How much rebuilding of overbridges is required with 25kv, given that the UK loading gauge isn't the most generous on the planet.

25kV can't actually jump that big a gap in most circumstances, especially if the structure isn't very conductive (eg concrete bridges are not something you'd use for power distribution!). Clearences can be quite small- eg at Whittlesford Parkway or Tottenham Hale- at Whittlesford it is noticable quite how compressed the pantograph is

 

[sarahj]

Over the years I've lost shoes twice. Once between Victoria and Clapham (they just fell off, why? well errr) and between London Rd and Mouslecombe, rock fall ripped off two. I've also been on trains that have splutted and jerked along due to ice on the rail. Plus delays die to electrical supply issues. Oh and a naughty shoe on another train ripped up about 2 miles of rail from their pots.

From what I've read train speeds etc are even resticted by power through the over head. So high speed trains running under 1500dc (NL) and 3000dc (B) hace much lower speeds and total power. Even German ICE's and French TGV's have a lower top speed on the German 15kv AC lines than the 25kv lines on the LGV's in F,B,NL etc.

As for wind, I notice that German overhead has a tiny wire running from the registration arm to the main bracket which helps with wind.

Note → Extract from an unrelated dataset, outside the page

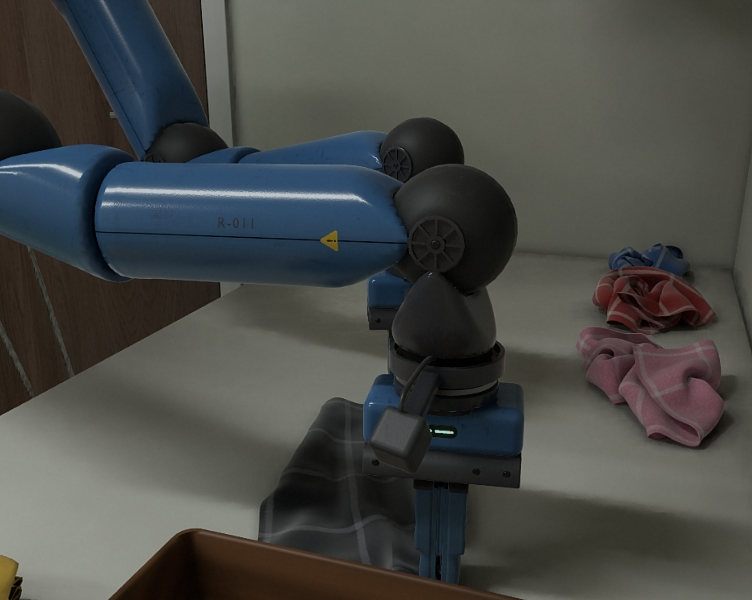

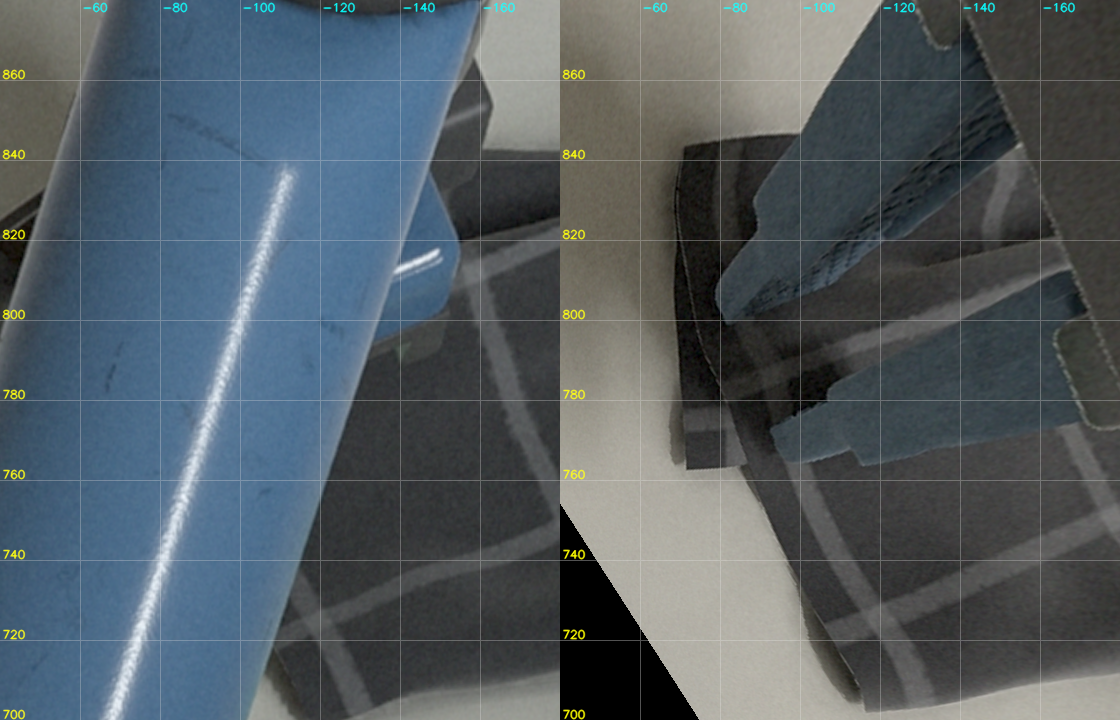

Could work here, esp on the ECML Vale of York section, but would require a redesign of the overhead.
http://commons.wikimedia.org/wiki/File:Oberleitung_Mannheim-Stuttgart.jpg You can just see the tiny wires here on this picture.

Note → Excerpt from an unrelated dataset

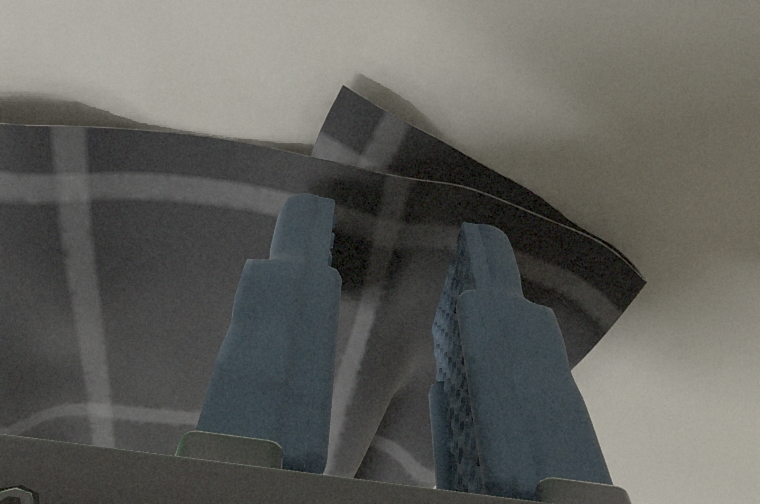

Anyway, included is a picture of a shoe that came off my train between Victoria and Clapham. After the nice men on all over high viz came along they dumped the naughty part in the rear cab. Delay 1.5 hours.

 

[Bald Rick]

Dual electrified track is kept to a minimum, isn't it, because the two systems have different earthing requirements? I gather the heavier the traffic, the bigger the problem. Somebody on another thread within the last year said that on the dual-electrified stretch of Thameslink there's a lot of sophisticated and expensive equipment to switch the earthing system between the passage of one train and the next.

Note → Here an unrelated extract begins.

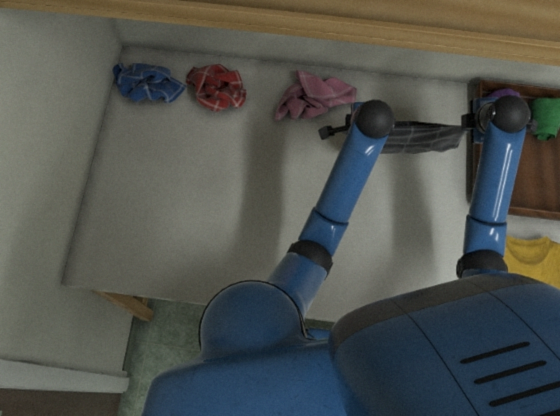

The TL core is an unusual case, as it is built for 30tph in a recovery situation, all 12 car, 5MW units. And the feeder station for the third rail is between Blackfriars and City Thameslink (and it's a whopper), so there is a lot of return current flowing around along with the potential for stray currents. The presence of the LU traction system at Farringdon doesn't help either. So there is a contractor system that switches between the earthing systems, literally following the trains using track circuit indications.
--- old post above --- --- new post below ---

From what I've read train speeds etc are even resticted by power through the over head. So high speed trains running under 1500dc (NL) and 3000dc (B) hace much lower speeds and total power. Even German ICE's and French TGV's have a lower top speed on the German 15kv AC lines than the 25kv lines on the LGV's in F,B,NL etc.

Almost every DC compatible unit delivered here in the past decade or so has had the power artificially limited on the DC as it would overload the traction supply system. Compare a 377/5 at full acceleration on the Brighton main line vs the MML.